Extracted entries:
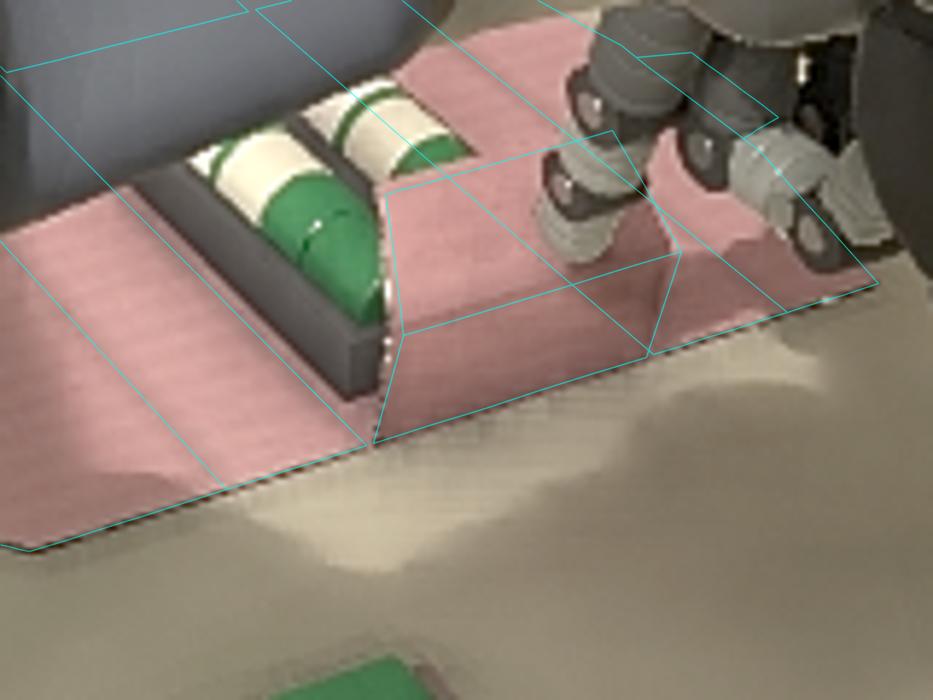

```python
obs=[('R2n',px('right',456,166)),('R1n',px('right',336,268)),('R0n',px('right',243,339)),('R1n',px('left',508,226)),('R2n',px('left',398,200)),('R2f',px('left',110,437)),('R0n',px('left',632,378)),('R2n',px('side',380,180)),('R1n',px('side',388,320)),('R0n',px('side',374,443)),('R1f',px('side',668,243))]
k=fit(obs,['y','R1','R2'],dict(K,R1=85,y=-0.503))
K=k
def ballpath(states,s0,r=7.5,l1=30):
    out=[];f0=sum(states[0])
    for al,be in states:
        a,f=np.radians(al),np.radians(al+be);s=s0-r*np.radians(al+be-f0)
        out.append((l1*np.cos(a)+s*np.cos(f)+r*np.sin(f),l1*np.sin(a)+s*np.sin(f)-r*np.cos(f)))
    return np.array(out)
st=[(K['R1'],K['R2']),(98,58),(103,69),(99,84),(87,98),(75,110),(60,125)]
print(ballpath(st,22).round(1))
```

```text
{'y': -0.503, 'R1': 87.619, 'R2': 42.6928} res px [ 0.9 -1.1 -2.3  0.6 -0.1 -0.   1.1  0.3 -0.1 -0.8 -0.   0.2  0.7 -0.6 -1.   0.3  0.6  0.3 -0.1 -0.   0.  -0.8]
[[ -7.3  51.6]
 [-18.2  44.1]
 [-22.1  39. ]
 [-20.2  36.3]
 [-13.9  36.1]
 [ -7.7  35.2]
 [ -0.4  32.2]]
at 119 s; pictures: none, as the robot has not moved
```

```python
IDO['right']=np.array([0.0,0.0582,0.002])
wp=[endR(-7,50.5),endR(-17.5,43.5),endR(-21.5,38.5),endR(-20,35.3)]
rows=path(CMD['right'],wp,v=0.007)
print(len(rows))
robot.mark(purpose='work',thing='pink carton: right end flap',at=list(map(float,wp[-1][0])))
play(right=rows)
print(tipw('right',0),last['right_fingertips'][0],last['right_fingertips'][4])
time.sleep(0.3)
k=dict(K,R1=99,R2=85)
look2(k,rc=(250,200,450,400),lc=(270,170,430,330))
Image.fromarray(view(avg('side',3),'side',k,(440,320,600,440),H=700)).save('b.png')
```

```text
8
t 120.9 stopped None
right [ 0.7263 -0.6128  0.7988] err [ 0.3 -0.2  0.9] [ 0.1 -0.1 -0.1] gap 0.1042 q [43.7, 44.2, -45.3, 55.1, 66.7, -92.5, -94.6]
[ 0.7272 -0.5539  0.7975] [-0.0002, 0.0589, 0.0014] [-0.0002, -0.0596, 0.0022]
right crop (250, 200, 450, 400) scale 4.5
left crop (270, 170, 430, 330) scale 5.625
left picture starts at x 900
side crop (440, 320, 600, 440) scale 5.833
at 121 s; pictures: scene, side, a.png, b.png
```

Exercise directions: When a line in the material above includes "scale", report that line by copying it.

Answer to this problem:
right crop (250, 200, 450, 400) scale 4.5
left crop (270, 170, 430, 330) scale 5.625
side crop (440, 320, 600, 440) scale 5.833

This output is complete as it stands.